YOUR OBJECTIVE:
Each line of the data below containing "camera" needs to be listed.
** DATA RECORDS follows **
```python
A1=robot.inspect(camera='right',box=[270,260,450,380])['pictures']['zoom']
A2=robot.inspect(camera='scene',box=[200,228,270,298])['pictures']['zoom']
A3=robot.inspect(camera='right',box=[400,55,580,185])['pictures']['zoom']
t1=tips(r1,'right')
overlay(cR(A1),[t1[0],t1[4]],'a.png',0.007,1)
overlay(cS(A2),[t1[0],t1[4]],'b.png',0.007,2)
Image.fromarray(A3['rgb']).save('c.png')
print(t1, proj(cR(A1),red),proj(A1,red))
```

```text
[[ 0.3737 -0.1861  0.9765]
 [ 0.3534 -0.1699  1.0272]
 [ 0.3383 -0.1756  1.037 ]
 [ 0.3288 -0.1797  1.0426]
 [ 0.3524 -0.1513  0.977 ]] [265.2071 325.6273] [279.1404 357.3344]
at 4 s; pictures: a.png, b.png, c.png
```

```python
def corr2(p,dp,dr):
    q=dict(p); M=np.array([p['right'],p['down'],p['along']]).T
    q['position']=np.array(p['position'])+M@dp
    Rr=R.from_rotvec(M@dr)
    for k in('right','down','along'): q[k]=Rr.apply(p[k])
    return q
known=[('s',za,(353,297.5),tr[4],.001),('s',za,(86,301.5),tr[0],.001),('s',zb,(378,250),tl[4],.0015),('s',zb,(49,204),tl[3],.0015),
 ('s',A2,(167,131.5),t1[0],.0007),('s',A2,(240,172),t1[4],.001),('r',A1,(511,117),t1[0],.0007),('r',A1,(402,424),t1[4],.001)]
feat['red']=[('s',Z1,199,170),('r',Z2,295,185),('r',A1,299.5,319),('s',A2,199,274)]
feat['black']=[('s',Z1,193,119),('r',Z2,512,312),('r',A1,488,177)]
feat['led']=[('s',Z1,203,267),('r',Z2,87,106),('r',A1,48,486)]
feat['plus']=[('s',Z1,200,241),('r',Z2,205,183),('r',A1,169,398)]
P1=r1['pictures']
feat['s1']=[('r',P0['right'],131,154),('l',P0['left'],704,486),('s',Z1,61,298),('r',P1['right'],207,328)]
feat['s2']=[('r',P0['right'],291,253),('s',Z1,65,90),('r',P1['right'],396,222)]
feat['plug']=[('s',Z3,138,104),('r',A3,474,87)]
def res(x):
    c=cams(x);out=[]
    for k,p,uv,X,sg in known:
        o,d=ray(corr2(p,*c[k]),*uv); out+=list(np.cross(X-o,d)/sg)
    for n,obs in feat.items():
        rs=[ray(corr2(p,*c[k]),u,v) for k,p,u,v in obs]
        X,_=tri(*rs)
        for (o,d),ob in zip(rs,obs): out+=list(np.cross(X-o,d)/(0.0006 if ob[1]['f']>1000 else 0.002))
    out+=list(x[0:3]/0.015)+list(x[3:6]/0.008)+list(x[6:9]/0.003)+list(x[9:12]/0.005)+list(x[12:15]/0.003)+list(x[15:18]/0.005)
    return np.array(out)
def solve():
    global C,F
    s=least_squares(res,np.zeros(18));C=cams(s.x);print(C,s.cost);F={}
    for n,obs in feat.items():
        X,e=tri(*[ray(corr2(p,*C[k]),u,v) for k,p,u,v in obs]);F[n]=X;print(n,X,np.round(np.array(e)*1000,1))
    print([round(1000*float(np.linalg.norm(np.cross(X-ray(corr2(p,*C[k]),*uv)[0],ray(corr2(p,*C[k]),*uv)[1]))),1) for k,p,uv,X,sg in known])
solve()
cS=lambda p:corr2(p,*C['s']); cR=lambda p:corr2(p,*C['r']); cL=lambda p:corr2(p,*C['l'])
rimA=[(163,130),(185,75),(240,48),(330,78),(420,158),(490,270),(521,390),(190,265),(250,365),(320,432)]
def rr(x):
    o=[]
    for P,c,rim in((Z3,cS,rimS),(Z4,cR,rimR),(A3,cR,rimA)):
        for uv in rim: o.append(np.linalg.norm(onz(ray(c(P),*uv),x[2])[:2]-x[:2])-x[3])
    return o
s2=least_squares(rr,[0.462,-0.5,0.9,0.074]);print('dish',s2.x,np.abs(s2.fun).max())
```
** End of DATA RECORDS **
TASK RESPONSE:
A1=robot.inspect(camera='right',box=[270,260,450,380])['pictures']['zoom']
A2=robot.inspect(camera='scene',box=[200,228,270,298])['pictures']['zoom']
A3=robot.inspect(camera='right',box=[400,55,580,185])['pictures']['zoom']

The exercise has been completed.